Nemesis is the goddess of Traiano
According to Professor Aglaia McClintock, professor of Roman law and ancient rights at the University of Sannio, Nemesis is the goddess represented on the keystone placed at the top of the Arch of Trajan. The divinity is reproduced identically on both sides of the arch and is the central or supporting figure around which the whole system of virtues depicted in the panels rotates, symbol of the reign of the optimus princeps Traiano.
The female figure against a serpentine background, with a long dress draped to reveal the knee, has always been identified as the goddess Rome. According to the new hypothesis, presented in the course of a lesson, as part of the Institutions and History of Roman Law course of the Master's Degree in Law of the Samnite university, the tutelary goddess of Trajan would be Nemesis as Justice.
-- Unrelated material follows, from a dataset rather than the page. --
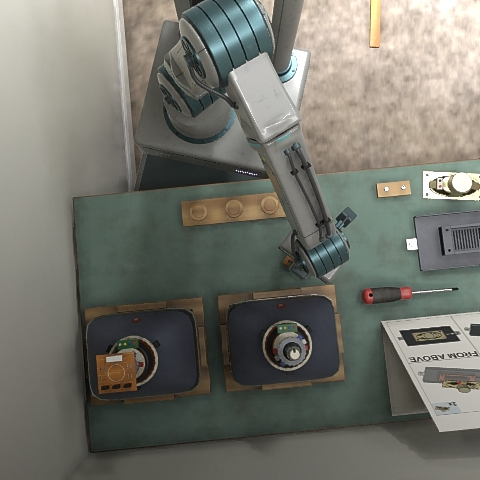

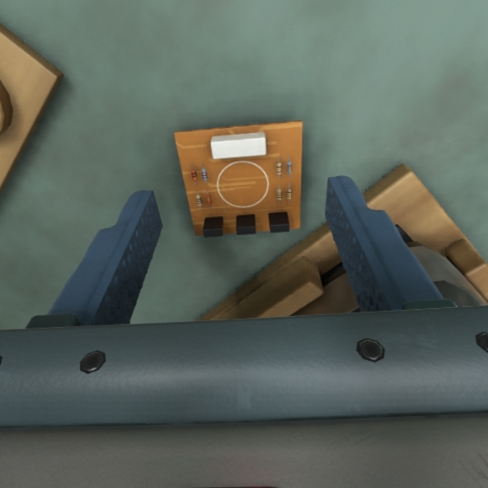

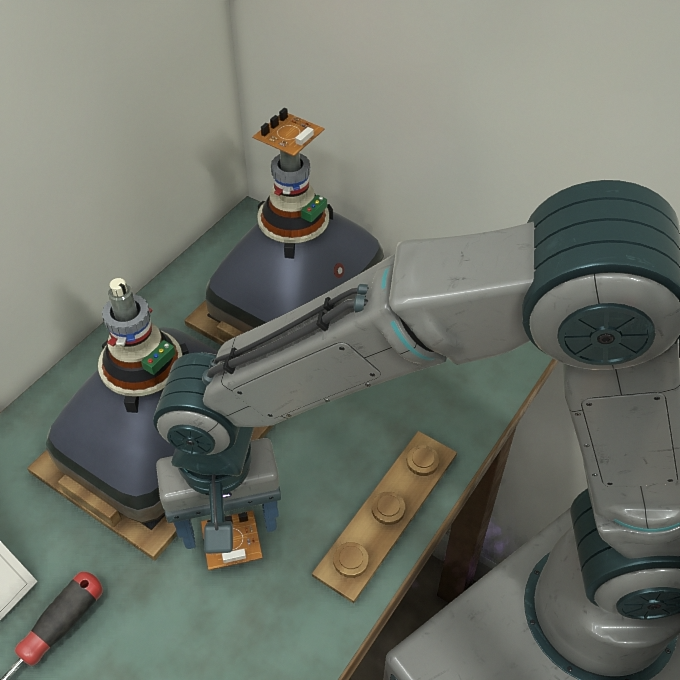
This alternative hypothesis is dictated by a series of clues including the protruded knee of the headless female figure which is a constant attribute of the Roman Nemesis, a Greek deity imported since the end of the republic to fill the lack in Rome of a personification of cosmic justice.
An interpretation of the 'tutelary' divinity of the arch in terms of justice seems to better explain all the virtues represented on the arch as well as the image handed down in the Middle Ages of Trajan, the only pagan to enter Dante's Paradise for having always put the reasons of justice first. and, therefore, of social peace, to those of war.